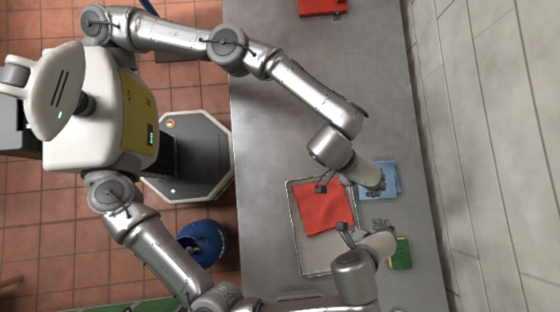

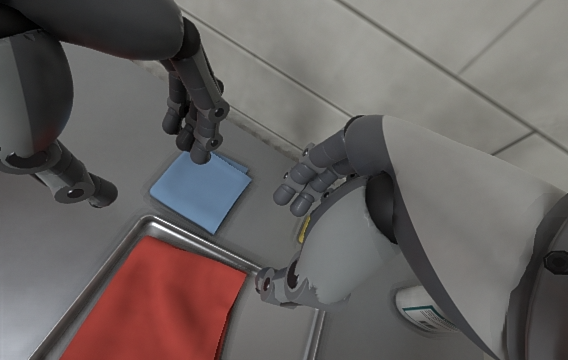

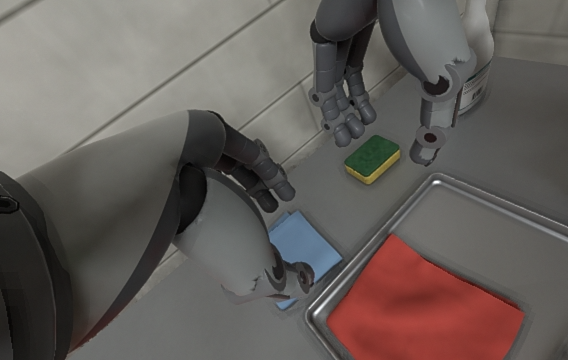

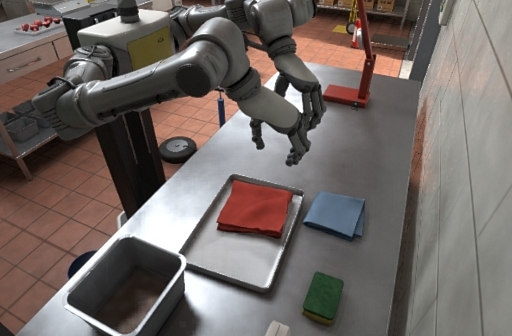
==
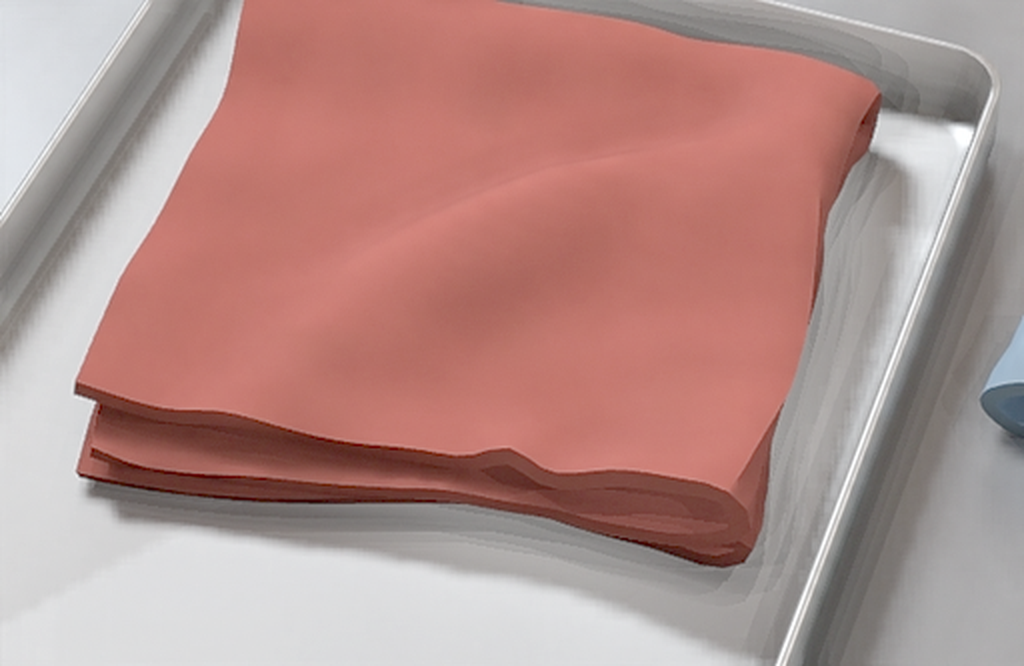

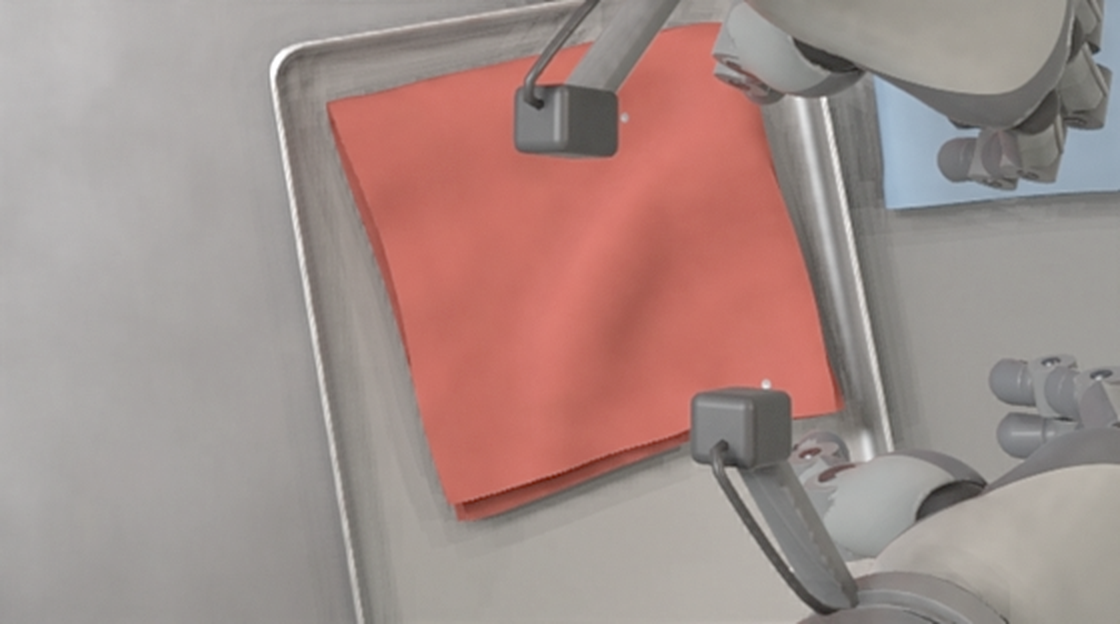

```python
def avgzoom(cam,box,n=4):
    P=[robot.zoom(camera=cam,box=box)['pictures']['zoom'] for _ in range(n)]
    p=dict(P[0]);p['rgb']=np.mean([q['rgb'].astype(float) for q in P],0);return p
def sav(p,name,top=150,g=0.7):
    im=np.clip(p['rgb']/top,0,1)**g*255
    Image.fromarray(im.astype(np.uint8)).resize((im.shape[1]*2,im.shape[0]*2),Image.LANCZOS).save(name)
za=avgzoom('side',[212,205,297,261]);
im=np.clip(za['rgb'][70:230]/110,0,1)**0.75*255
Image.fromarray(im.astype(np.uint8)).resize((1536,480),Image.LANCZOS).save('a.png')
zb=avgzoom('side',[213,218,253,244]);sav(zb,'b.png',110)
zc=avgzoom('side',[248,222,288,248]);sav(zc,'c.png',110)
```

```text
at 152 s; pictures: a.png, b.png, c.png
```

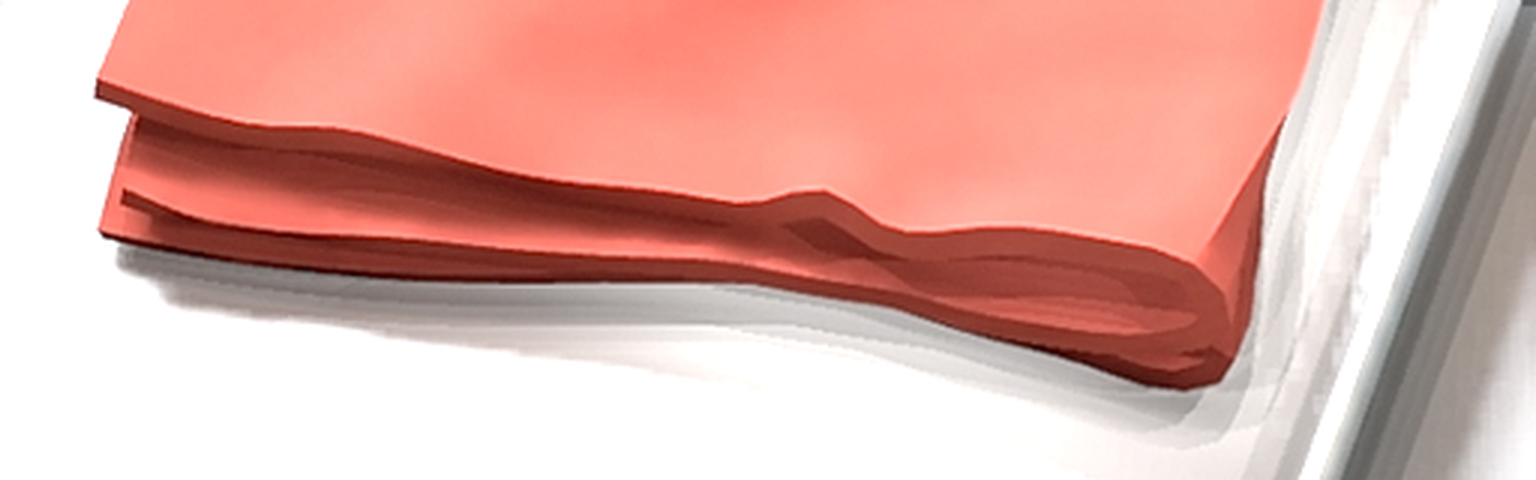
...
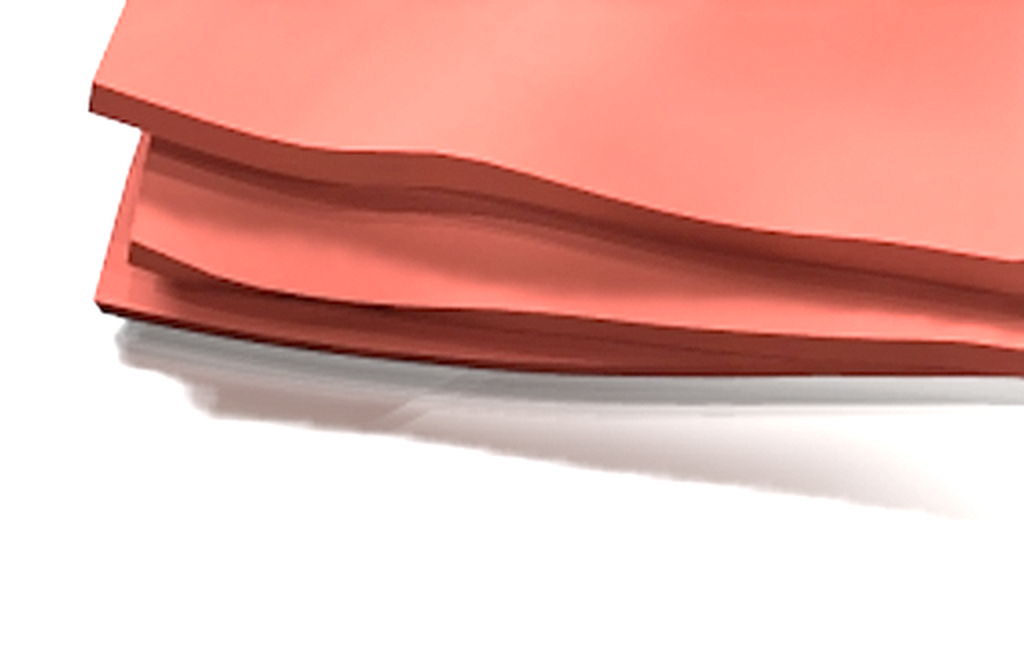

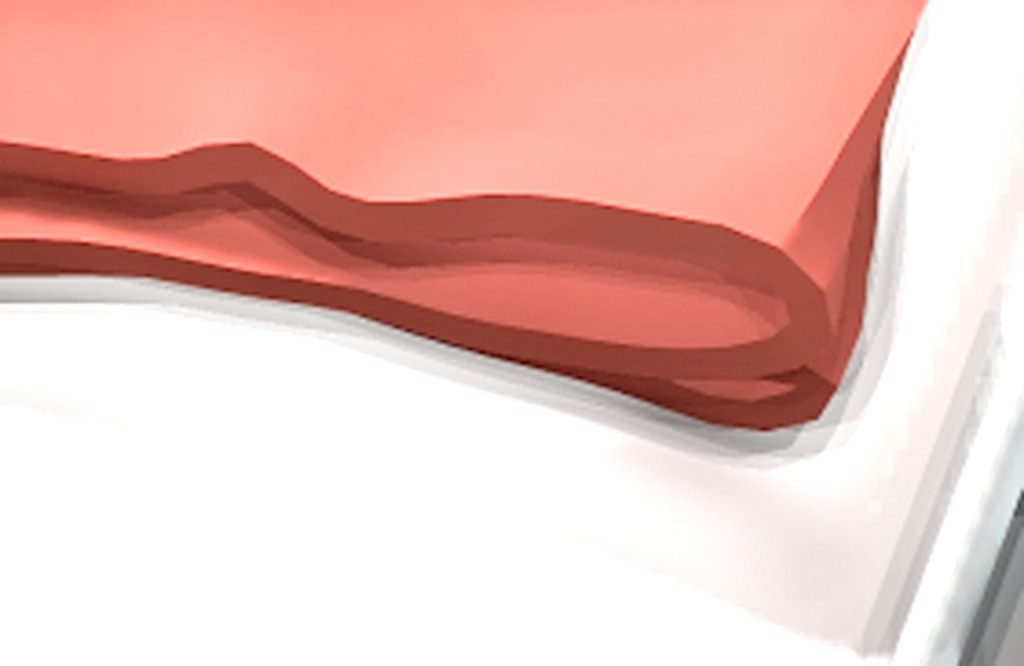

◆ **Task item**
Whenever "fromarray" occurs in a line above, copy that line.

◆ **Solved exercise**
    Image.fromarray(im.astype(np.uint8)).resize((im.shape[1]*2,im.shape[0]*2),Image.LANCZOS).save(name)
Image.fromarray(im.astype(np.uint8)).resize((1536,480),Image.LANCZOS).save('a.png')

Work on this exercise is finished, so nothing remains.